I snap out of my day dream and my eye catches a pale yellow drip, flung off at an angle where it lays across a dark, dusty lavender with moments of amber shining through. I can hear a palette knife scrape paint against canvas, building up against the knife’s edge, mixing with looser, brushed on paint until the wrist changes direction and leaves a small berm of paint and the beginnings of a drip. I wonder how he moved when he painted this. I follow the line of his brush around the canvas and suddenly I’m dancing with Kimura in the French countryside. I want to reach out and touch the paint. Like reading some sort of brail, there’s an unspoken code in the paint surface. So I reach for the closest thing I have. I pull an old painting out to look at it, dust it off and give it a little rub hello like a neighbor’s dog passing by. Hey old friend. And then I listen to what it has to tell me and, against all odds, I keep painting.
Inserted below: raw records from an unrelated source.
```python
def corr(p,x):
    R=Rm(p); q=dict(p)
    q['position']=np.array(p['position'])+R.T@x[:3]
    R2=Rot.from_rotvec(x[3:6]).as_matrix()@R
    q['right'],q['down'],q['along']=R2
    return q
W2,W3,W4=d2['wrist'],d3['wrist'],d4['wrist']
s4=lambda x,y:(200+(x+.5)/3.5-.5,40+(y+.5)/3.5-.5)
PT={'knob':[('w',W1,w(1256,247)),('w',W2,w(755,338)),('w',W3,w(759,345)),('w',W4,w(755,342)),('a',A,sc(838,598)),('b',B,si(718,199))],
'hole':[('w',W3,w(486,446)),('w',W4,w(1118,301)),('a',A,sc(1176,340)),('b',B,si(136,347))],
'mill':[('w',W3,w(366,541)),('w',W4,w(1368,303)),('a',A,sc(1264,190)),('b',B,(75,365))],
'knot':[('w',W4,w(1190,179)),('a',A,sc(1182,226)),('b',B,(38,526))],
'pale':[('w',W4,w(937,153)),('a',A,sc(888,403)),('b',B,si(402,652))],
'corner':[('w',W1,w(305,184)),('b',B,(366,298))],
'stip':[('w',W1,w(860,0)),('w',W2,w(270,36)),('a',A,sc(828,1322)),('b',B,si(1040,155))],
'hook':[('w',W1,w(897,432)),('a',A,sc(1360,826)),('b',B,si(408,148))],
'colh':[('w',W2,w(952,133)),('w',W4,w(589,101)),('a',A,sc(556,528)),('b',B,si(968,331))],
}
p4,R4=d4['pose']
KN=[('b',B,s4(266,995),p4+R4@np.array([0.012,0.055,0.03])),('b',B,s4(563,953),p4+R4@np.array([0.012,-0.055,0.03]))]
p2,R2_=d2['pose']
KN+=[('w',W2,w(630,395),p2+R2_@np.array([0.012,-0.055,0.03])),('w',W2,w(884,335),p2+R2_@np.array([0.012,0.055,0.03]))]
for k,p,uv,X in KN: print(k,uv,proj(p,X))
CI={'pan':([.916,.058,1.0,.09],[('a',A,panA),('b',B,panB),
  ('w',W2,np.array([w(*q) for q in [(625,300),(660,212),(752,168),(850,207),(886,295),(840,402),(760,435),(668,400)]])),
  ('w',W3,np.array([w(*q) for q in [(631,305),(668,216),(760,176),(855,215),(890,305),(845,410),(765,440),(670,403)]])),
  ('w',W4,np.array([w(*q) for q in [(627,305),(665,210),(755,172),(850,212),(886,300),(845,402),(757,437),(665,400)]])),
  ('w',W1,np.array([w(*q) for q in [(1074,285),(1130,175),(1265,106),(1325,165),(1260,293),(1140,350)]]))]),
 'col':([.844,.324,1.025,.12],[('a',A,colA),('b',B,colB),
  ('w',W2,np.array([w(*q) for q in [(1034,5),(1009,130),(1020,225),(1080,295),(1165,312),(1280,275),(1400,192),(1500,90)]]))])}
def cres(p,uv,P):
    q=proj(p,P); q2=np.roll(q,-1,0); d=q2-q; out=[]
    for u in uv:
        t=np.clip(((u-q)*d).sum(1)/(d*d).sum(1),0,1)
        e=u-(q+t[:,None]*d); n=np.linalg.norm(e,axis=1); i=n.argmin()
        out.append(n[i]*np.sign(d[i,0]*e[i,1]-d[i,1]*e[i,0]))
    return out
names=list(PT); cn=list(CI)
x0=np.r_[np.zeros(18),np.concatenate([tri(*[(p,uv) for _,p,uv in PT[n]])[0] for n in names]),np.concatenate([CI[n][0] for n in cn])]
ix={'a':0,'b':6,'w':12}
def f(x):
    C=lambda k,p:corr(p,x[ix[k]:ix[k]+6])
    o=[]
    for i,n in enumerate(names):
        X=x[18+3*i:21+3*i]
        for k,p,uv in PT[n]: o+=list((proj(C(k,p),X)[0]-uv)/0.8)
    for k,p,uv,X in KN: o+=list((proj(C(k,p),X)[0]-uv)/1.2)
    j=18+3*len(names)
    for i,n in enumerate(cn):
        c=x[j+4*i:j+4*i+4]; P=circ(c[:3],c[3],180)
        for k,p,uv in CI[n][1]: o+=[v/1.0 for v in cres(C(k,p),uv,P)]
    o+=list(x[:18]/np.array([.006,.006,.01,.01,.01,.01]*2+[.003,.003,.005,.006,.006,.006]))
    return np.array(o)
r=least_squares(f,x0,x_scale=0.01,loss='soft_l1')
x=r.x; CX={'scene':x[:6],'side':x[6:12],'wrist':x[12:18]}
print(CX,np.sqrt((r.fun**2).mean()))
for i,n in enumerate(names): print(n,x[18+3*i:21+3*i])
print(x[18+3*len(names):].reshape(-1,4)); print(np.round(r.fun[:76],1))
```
Mariel Herring, mermaid hair, 2015, oil on linen, 48 by 60in.
Thank you Mariel Herring, for pointing to something that really bugs me about some of my city dwelling friends (and one in particular, a Manhattanite with lots of money to travel the world visiting art museums). Some of us don’t live where great museums and galleries abound, yet people who might insist they can’t comment on works in books or online, “because paintings have to be seen in person”. Is the same true for recorded music? You can’t tell if Miles Davis is any good because he’s dead so you can’t go to a jazz club to catch him live? Sort of apples and oranges I admit, but not entirely so…
I have tons of high quality books that I use in exactly the same way Ms. Herring does; as classroom, as inspiration, as something to simply enjoy.
I agree that it’s probably unusually instructive and profound to see a huge collection of works by a single artist or by a related group, and I’m not suggesting that the opposite is my ideal. I have been to several great museums by traveling to them, but I don’t live in a major city. In fact I live in the countryside 45 minutes from San Jose which is not exactly a mecca for art lovers. I get to SFMOMA and other Bay Area venues occasionally.
So, hold up on the snobbery please, it’s rude and actually belittling of my imagination. And isn’t imagination something all art lovers are supposed to be blessed with?